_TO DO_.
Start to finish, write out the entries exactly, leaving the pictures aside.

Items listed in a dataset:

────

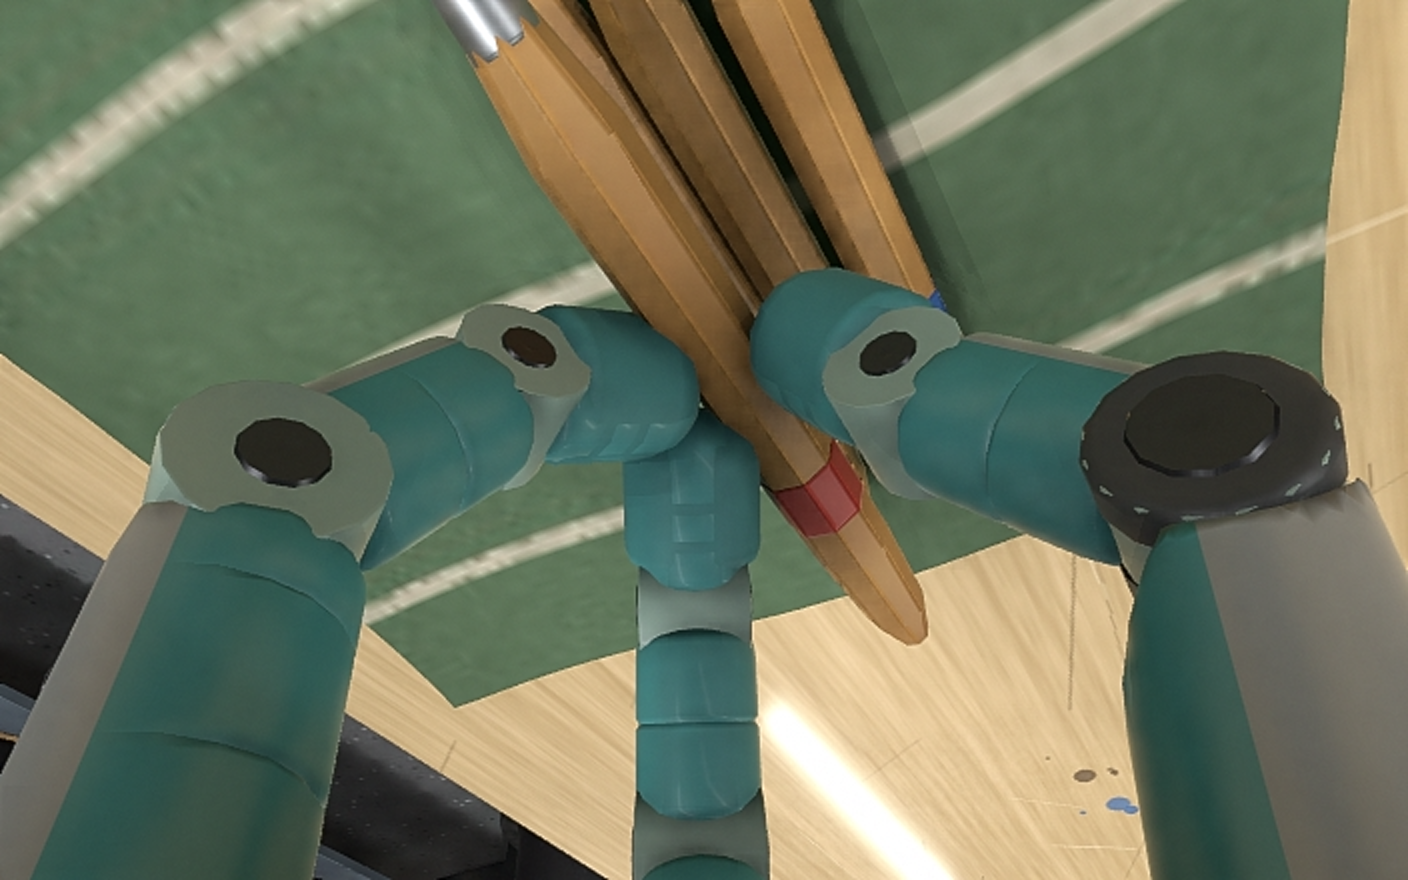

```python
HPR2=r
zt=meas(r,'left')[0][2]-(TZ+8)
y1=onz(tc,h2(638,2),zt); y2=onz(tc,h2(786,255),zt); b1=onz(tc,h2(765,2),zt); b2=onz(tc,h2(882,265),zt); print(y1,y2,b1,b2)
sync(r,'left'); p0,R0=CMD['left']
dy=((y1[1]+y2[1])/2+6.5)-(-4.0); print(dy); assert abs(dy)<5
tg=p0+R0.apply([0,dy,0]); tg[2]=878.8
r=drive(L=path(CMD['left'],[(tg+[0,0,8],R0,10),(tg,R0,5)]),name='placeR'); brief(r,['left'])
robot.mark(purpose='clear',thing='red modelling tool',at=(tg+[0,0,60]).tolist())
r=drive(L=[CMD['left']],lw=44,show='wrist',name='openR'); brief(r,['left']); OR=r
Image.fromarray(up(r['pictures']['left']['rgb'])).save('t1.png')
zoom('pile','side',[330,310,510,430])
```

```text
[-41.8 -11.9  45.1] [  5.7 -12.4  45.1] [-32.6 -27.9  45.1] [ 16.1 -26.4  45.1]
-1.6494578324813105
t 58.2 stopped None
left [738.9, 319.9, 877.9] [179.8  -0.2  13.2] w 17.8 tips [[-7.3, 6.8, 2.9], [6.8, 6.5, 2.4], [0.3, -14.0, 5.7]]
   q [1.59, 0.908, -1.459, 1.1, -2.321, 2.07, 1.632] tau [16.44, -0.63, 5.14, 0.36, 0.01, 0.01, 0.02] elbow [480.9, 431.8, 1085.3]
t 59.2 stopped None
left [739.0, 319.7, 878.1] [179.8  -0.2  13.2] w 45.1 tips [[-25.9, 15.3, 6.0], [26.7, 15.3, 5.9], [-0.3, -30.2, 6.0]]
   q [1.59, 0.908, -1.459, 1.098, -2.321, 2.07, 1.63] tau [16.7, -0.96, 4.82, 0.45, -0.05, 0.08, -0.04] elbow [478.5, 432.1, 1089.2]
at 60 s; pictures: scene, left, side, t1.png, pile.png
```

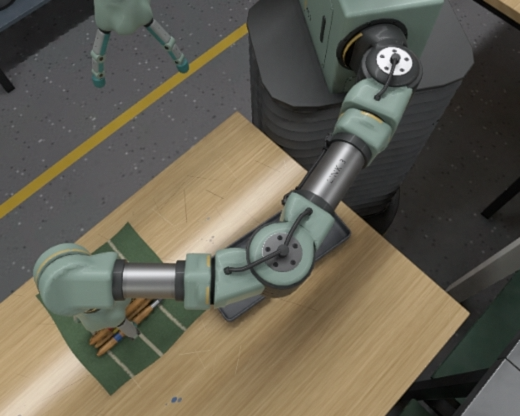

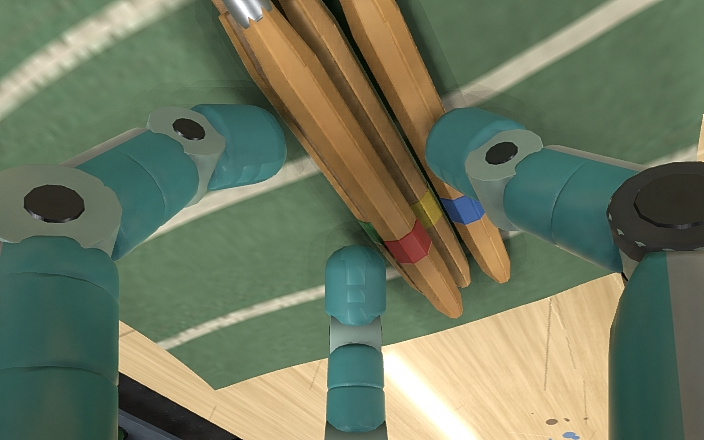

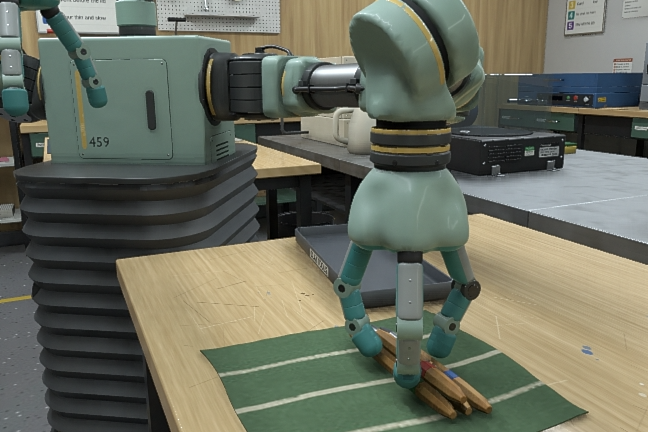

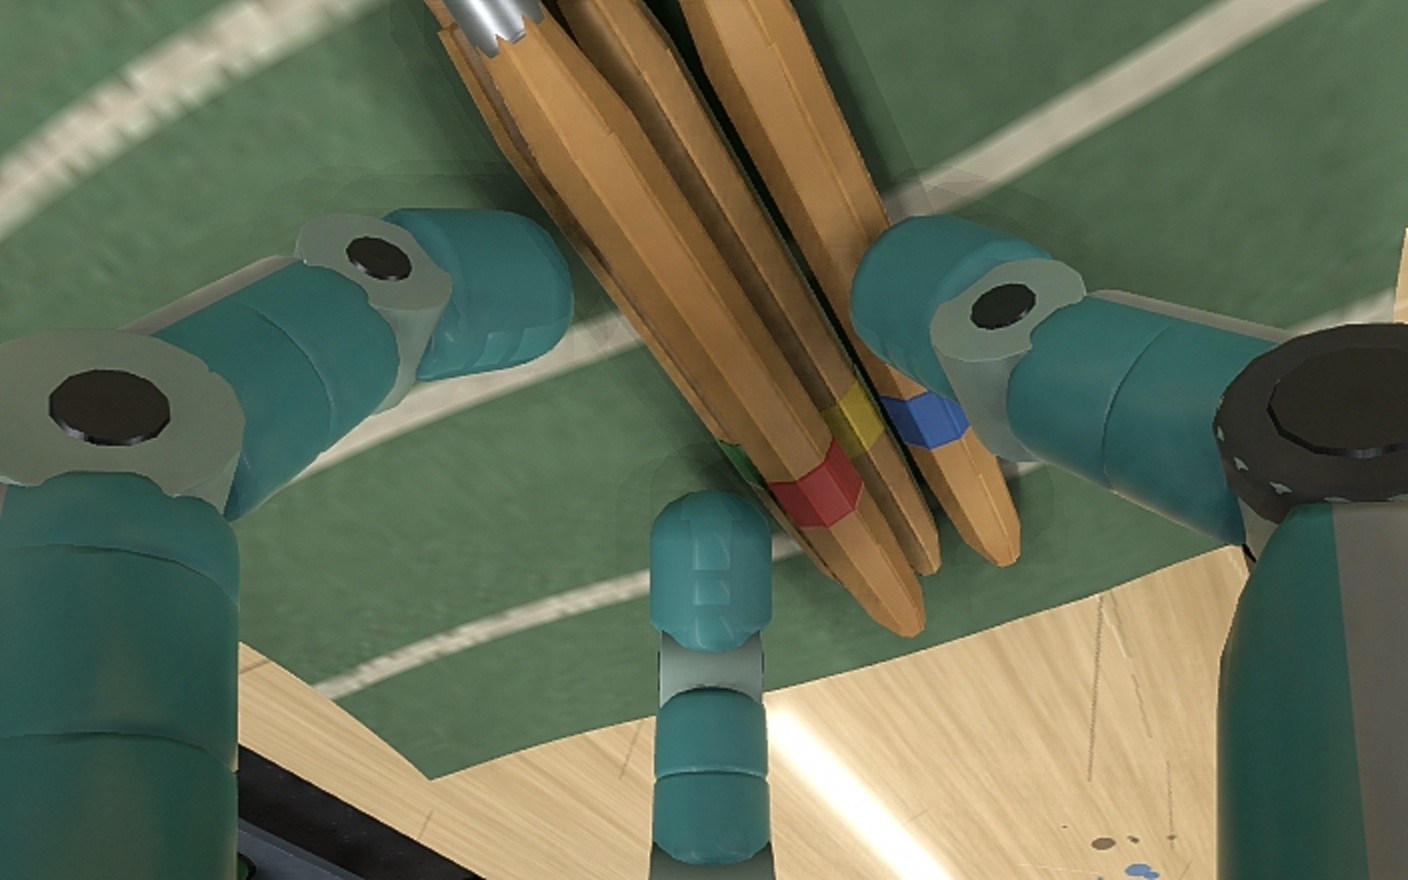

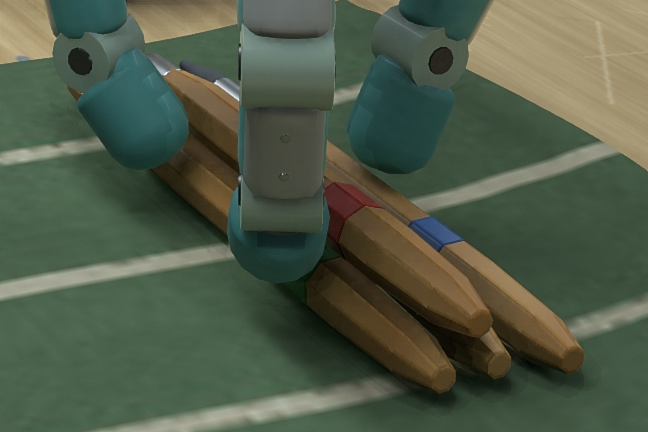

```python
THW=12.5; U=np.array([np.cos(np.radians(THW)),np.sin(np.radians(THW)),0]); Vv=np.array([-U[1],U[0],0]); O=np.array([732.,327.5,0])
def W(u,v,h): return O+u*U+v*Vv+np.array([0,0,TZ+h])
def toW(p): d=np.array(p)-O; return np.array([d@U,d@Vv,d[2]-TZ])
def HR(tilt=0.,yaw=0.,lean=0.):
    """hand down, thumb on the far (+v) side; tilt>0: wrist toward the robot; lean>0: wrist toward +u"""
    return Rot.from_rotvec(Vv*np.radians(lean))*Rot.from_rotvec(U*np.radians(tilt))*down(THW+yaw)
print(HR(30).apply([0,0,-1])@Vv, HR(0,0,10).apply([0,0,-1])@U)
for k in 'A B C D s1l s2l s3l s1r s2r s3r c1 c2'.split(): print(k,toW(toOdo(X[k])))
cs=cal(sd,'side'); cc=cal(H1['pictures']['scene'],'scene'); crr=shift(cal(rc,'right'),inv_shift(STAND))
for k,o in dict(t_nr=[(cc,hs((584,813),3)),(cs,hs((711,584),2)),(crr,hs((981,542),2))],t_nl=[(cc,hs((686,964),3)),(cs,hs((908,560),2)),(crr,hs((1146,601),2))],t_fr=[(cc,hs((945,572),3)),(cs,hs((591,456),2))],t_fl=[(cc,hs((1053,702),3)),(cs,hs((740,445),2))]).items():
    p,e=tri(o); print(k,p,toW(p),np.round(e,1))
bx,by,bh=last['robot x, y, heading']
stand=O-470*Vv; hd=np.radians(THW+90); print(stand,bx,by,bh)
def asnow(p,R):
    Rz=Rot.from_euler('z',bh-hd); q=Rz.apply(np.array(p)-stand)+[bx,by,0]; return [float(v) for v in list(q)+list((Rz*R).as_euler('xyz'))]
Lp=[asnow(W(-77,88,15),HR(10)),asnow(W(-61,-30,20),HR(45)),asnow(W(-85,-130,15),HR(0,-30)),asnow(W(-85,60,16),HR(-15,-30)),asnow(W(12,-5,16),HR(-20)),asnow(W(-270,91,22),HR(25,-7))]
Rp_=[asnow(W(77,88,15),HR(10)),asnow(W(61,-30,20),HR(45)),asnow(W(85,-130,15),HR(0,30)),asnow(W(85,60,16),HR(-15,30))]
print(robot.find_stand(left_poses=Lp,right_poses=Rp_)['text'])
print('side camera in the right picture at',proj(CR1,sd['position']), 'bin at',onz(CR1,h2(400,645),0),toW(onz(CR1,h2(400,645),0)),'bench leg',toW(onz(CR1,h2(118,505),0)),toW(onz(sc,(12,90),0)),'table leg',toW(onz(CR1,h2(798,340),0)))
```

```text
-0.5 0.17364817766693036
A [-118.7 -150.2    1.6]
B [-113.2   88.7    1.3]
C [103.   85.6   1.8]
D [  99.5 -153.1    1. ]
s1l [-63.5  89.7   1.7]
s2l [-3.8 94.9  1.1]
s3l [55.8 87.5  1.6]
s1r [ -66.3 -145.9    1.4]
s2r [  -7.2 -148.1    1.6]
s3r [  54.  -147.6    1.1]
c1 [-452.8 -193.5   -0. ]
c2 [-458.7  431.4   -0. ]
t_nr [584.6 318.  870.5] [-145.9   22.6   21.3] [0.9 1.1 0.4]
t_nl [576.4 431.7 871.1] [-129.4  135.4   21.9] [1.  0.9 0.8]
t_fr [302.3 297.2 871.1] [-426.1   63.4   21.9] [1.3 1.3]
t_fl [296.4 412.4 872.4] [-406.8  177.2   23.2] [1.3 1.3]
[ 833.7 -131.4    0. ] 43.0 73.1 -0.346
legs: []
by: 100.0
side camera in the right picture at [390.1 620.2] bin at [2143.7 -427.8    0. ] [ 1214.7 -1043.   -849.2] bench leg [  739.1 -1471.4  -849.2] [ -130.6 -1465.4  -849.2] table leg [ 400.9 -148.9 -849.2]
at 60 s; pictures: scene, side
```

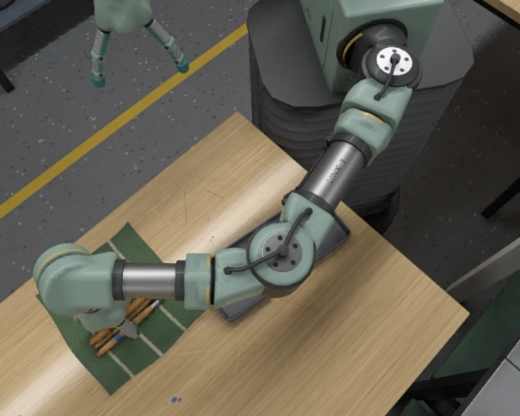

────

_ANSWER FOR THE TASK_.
```python
HPR2=r
zt=meas(r,'left')[0][2]-(TZ+8)
y1=onz(tc,h2(638,2),zt); y2=onz(tc,h2(786,255),zt); b1=onz(tc,h2(765,2),zt); b2=onz(tc,h2(882,265),zt); print(y1,y2,b1,b2)
sync(r,'left'); p0,R0=CMD['left']
dy=((y1[1]+y2[1])/2+6.5)-(-4.0); print(dy); assert abs(dy)<5
tg=p0+R0.apply([0,dy,0]); tg[2]=878.8
r=drive(L=path(CMD['left'],[(tg+[0,0,8],R0,10),(tg,R0,5)]),name='placeR'); brief(r,['left'])
robot.mark(purpose='clear',thing='red modelling tool',at=(tg+[0,0,60]).tolist())
r=drive(L=[CMD['left']],lw=44,show='wrist',name='openR'); brief(r,['left']); OR=r
Image.fromarray(up(r['pictures']['left']['rgb'])).save('t1.png')
zoom('pile','side',[330,310,510,430])
```

```text
[-41.8 -11.9  45.1] [  5.7 -12.4  45.1] [-32.6 -27.9  45.1] [ 16.1 -26.4  45.1]
-1.6494578324813105
t 58.2 stopped None
left [738.9, 319.9, 877.9] [179.8  -0.2  13.2] w 17.8 tips [[-7.3, 6.8, 2.9], [6.8, 6.5, 2.4], [0.3, -14.0, 5.7]]
   q [1.59, 0.908, -1.459, 1.1, -2.321, 2.07, 1.632] tau [16.44, -0.63, 5.14, 0.36, 0.01, 0.01, 0.02] elbow [480.9, 431.8, 1085.3]
t 59.2 stopped None
left [739.0, 319.7, 878.1] [179.8  -0.2  13.2] w 45.1 tips [[-25.9, 15.3, 6.0], [26.7, 15.3, 5.9], [-0.3, -30.2, 6.0]]
   q [1.59, 0.908, -1.459, 1.098, -2.321, 2.07, 1.63] tau [16.7, -0.96, 4.82, 0.45, -0.05, 0.08, -0.04] elbow [478.5, 432.1, 1089.2]
at 60 s; pictures: scene, left, side, t1.png, pile.png
```






```python
THW=12.5; U=np.array([np.cos(np.radians(THW)),np.sin(np.radians(THW)),0]); Vv=np.array([-U[1],U[0],0]); O=np.array([732.,327.5,0])
def W(u,v,h): return O+u*U+v*Vv+np.array([0,0,TZ+h])
def toW(p): d=np.array(p)-O; return np.array([d@U,d@Vv,d[2]-TZ])
def HR(tilt=0.,yaw=0.,lean=0.):
    """hand down, thumb on the far (+v) side; tilt>0: wrist toward the robot; lean>0: wrist toward +u"""
    return Rot.from_rotvec(Vv*np.radians(lean))*Rot.from_rotvec(U*np.radians(tilt))*down(THW+yaw)
print(HR(30).apply([0,0,-1])@Vv, HR(0,0,10).apply([0,0,-1])@U)
for k in 'A B C D s1l s2l s3l s1r s2r s3r c1 c2'.split(): print(k,toW(toOdo(X[k])))
cs=cal(sd,'side'); cc=cal(H1['pictures']['scene'],'scene'); crr=shift(cal(rc,'right'),inv_shift(STAND))
for k,o in dict(t_nr=[(cc,hs((584,813),3)),(cs,hs((711,584),2)),(crr,hs((981,542),2))],t_nl=[(cc,hs((686,964),3)),(cs,hs((908,560),2)),(crr,hs((1146,601),2))],t_fr=[(cc,hs((945,572),3)),(cs,hs((591,456),2))],t_fl=[(cc,hs((1053,702),3)),(cs,hs((740,445),2))]).items():
    p,e=tri(o); print(k,p,toW(p),np.round(e,1))
bx,by,bh=last['robot x, y, heading']
stand=O-470*Vv; hd=np.radians(THW+90); print(stand,bx,by,bh)
def asnow(p,R):
    Rz=Rot.from_euler('z',bh-hd); q=Rz.apply(np.array(p)-stand)+[bx,by,0]; return [float(v) for v in list(q)+list((Rz*R).as_euler('xyz'))]
Lp=[asnow(W(-77,88,15),HR(10)),asnow(W(-61,-30,20),HR(45)),asnow(W(-85,-130,15),HR(0,-30)),asnow(W(-85,60,16),HR(-15,-30)),asnow(W(12,-5,16),HR(-20)),asnow(W(-270,91,22),HR(25,-7))]
Rp_=[asnow(W(77,88,15),HR(10)),asnow(W(61,-30,20),HR(45)),asnow(W(85,-130,15),HR(0,30)),asnow(W(85,60,16),HR(-15,30))]
print(robot.find_stand(left_poses=Lp,right_poses=Rp_)['text'])
print('side camera in the right picture at',proj(CR1,sd['position']), 'bin at',onz(CR1,h2(400,645),0),toW(onz(CR1,h2(400,645),0)),'bench leg',toW(onz(CR1,h2(118,505),0)),toW(onz(sc,(12,90),0)),'table leg',toW(onz(CR1,h2(798,340),0)))
```

```text
-0.5 0.17364817766693036
A [-118.7 -150.2    1.6]
B [-113.2   88.7    1.3]
C [103.   85.6   1.8]
D [  99.5 -153.1    1. ]
s1l [-63.5  89.7   1.7]
s2l [-3.8 94.9  1.1]
s3l [55.8 87.5  1.6]
s1r [ -66.3 -145.9    1.4]
s2r [  -7.2 -148.1    1.6]
s3r [  54.  -147.6    1.1]
c1 [-452.8 -193.5   -0. ]
c2 [-458.7  431.4   -0. ]
t_nr [584.6 318.  870.5] [-145.9   22.6   21.3] [0.9 1.1 0.4]
t_nl [576.4 431.7 871.1] [-129.4  135.4   21.9] [1.  0.9 0.8]
t_fr [302.3 297.2 871.1] [-426.1   63.4   21.9] [1.3 1.3]
t_fl [296.4 412.4 872.4] [-406.8  177.2   23.2] [1.3 1.3]
[ 833.7 -131.4    0. ] 43.0 73.1 -0.346
legs: []
by: 100.0
side camera in the right picture at [390.1 620.2] bin at [2143.7 -427.8    0. ] [ 1214.7 -1043.   -849.2] bench leg [  739.1 -1471.4  -849.2] [ -130.6 -1465.4  -849.2] table leg [ 400.9 -148.9 -849.2]
at 60 s; pictures: scene, side
```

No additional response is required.